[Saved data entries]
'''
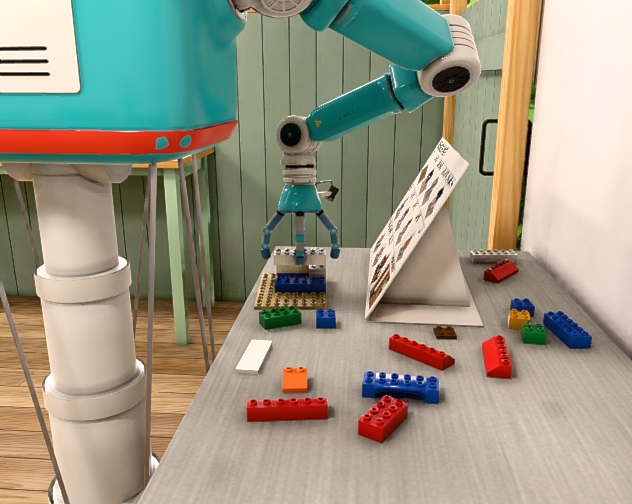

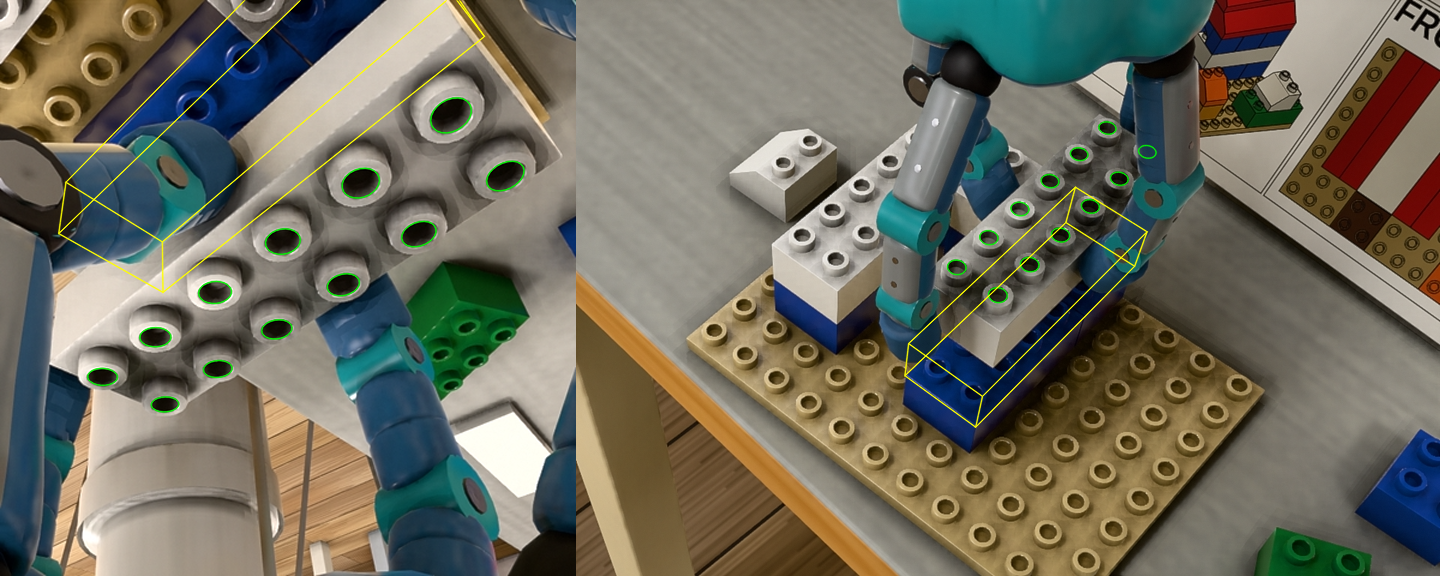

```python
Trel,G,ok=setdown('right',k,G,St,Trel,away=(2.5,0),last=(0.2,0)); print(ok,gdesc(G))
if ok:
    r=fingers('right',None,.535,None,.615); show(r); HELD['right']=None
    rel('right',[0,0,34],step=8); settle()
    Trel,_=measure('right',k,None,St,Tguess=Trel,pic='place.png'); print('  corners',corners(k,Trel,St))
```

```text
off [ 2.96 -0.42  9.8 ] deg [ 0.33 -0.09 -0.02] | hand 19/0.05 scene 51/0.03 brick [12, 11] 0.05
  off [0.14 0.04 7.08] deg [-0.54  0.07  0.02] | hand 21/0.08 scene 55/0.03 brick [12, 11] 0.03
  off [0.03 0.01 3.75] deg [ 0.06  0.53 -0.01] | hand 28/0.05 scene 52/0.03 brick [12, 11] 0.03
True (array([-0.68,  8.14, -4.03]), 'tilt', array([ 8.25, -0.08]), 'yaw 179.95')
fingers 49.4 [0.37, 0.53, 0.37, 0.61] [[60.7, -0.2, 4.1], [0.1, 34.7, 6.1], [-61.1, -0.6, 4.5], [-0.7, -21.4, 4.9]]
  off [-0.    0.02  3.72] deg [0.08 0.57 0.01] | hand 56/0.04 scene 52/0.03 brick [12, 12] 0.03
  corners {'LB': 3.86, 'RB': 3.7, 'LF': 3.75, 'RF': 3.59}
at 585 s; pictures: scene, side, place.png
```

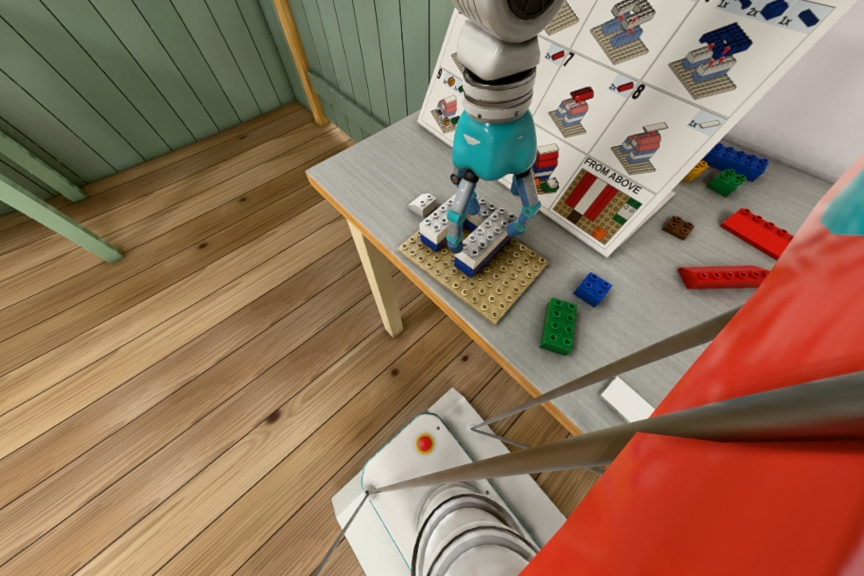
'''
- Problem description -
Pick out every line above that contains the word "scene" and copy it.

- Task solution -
off [ 2.96 -0.42  9.8 ] deg [ 0.33 -0.09 -0.02] | hand 19/0.05 scene 51/0.03 brick [12, 11] 0.05
  off [0.14 0.04 7.08] deg [-0.54  0.07  0.02] | hand 21/0.08 scene 55/0.03 brick [12, 11] 0.03
  off [0.03 0.01 3.75] deg [ 0.06  0.53 -0.01] | hand 28/0.05 scene 52/0.03 brick [12, 11] 0.03
  off [-0.    0.02  3.72] deg [0.08 0.57 0.01] | hand 56/0.04 scene 52/0.03 brick [12, 12] 0.03
at 585 s; pictures: scene, side, place.png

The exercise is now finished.